En fait, par étapes, l'Empereur avait partiellement perdu l'initiative dans le domaine économique. Le traité de 1860 fut peut-être le dernier acte de volontarisme en la matière, et encore n'entraîna-t-il qu'une partie des acteurs. Les compagnies de chemin de fer avaient perdu leur rôle d'impulsion. Les grands commis de l'État, les ingénieurs, des orléanistes reconvertis comme Achille Fould, ne pensaient plus désormais qu'à stabiliser la situation. On vit revenir aux affaires un milieu traditionnel, moins entreprenant. La Banque de France fit barrage au Crédit Mobilier, Rothschild l'emporta sur les Pereire[3]. Le recours aux emprunts devint de plus en plus difficile, et les jongleries d'Haussmann pour masquer le coût des travaux de Paris unifièrent les oppositions.
La France des bourgs protesta contre les grandes dépenses parisiennes et demanda des efforts en faveur des routes et des chemins. Le Corps législatif, ennemi de la dépense, fit savoir au pouvoir impérial qu'il convenait de rentrer dans les règles administratives usuelles. Loin de rassurer, l'Empereur inquiétait. A partir de 1867, alors que la guerre du Mexique était juste terminée, Napoléon III faisait craindre l'aventure d'un conflit en Europe. Le héros providentiel était devenu un personnage encombrant.
Peut-on, dans ces conditions, parler de miracle économique du second Empire ? L'idée ne semble pas incongrue si l'on valorise ce mouvement étonnant qui a permis en quelques années, alors qu'on avait atermoyé si longtemps, de construire l'infrastructure ferroviaire d'un marché français enfin unifié, et cela grâce à de nouvelles pratiques financières, qui permirent à l'État de dépenser moins que les régimes antérieurs. Miracle encore quand l'on considère qu'une nation dont la production de fonte ne représentait que 20% de celle de l'Angleterre ne fut pas écrasée par le traité de libre-échange de 1860.
L'euphorie fut toutefois de courte durée et l'économie impériale ne parvint pas à faire souche, pas plus que la famille des Bonaparte. Le "bond en avant" de la modernisation eut bien lieu. Il ne fut toutefois ni assez profond, ni assez cohérent pour éviter le lent déclassement de la puissance économique française à la fin du XIXème siècle.

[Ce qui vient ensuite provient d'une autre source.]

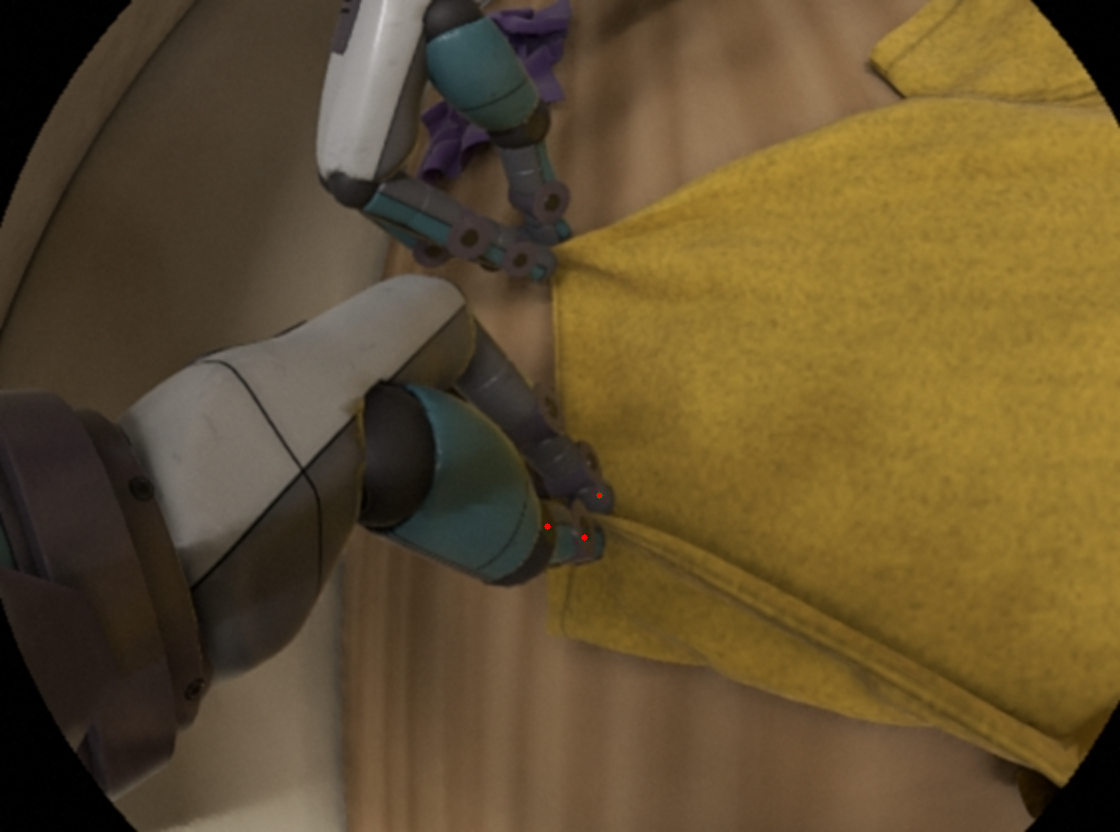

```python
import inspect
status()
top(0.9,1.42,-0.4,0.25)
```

Article de Francis Démier, professeur à l'université de Paris-X-Nanterre et à l'Institut d'études politiques de Paris paru dans le numéro 211 de la revue L'Histoire.

A lire :

J. Wolff, Napoléon III face à la crise économique de 1857-1858 dans la Revue du Souvenir Napoléonien, 1997.

Notes

[1] En 1857, des quarante-deux sociétés exploitant des lignes de chemins de fer qui existaient au moment où Louis Napoléon arriva au pouvoir, il ne restait que six grandes compagnies (Nord, Orléans, Midi, Est, Ouest, PLM), régnant chacune sur une région. L'État leur accorda des baux d'exploitation de quatre-vingt-dix-neuf ans, ce qui facilitait l'amortissement des investissements et rendait les entreprises ferroviaires plus rentables.

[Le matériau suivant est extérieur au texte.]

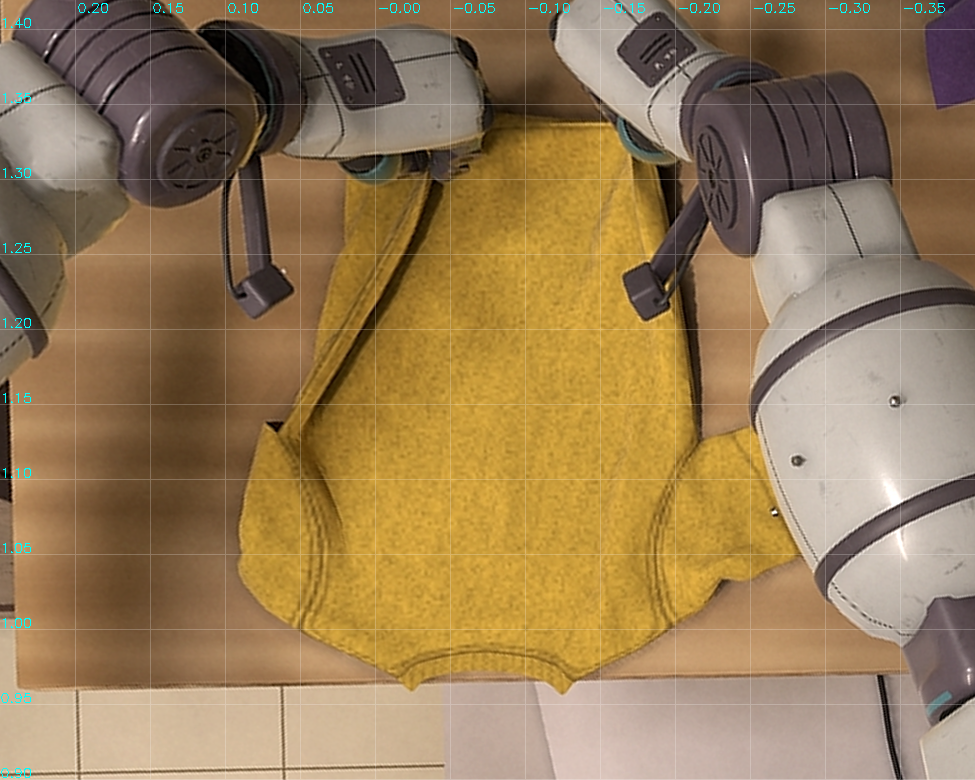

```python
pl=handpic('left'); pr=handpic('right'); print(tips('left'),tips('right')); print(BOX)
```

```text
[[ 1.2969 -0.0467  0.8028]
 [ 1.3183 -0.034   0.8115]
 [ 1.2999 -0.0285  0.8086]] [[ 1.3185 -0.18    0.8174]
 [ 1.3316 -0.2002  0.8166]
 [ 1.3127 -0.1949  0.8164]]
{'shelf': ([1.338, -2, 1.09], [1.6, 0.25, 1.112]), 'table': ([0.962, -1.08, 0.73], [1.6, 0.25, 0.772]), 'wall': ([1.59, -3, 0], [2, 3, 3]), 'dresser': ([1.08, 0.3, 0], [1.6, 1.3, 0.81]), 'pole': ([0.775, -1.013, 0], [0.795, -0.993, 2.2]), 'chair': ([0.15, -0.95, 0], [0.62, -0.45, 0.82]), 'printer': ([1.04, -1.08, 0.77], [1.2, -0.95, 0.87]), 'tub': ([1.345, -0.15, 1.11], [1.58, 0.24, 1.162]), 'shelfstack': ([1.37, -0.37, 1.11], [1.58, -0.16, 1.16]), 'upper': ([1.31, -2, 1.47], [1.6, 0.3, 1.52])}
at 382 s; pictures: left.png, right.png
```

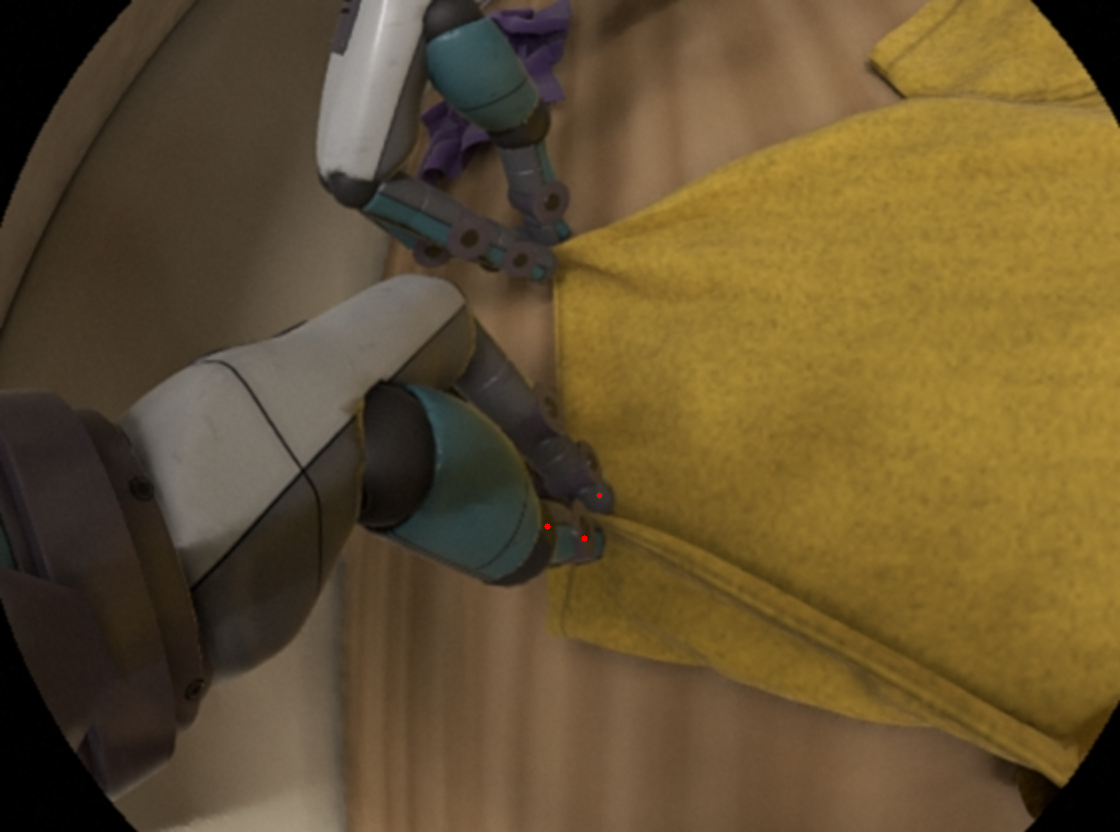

[2] L'enrichissement de la France du second Empire peut se mesurer de multiples façons. Le nombre des livrets de caisses d'épargne est passé de 742 840 à 2 079 140. La circulation fiduciaire, de 250 millions de francs, a atteint 1,354 milliard de francs. Les réserves de la Banque de France ont crû de 123 millions à 1,190 milliard.

[3] Toujours à court d'argent, n'ayant pas obtenu l'autorisation d'augmenter son capital, le Crédit Mobilier subit une grave crise en 1866-1867. La Banque de France n'accepta de sauver l'établissement qu'après avoir obtenu la démission des Pereire.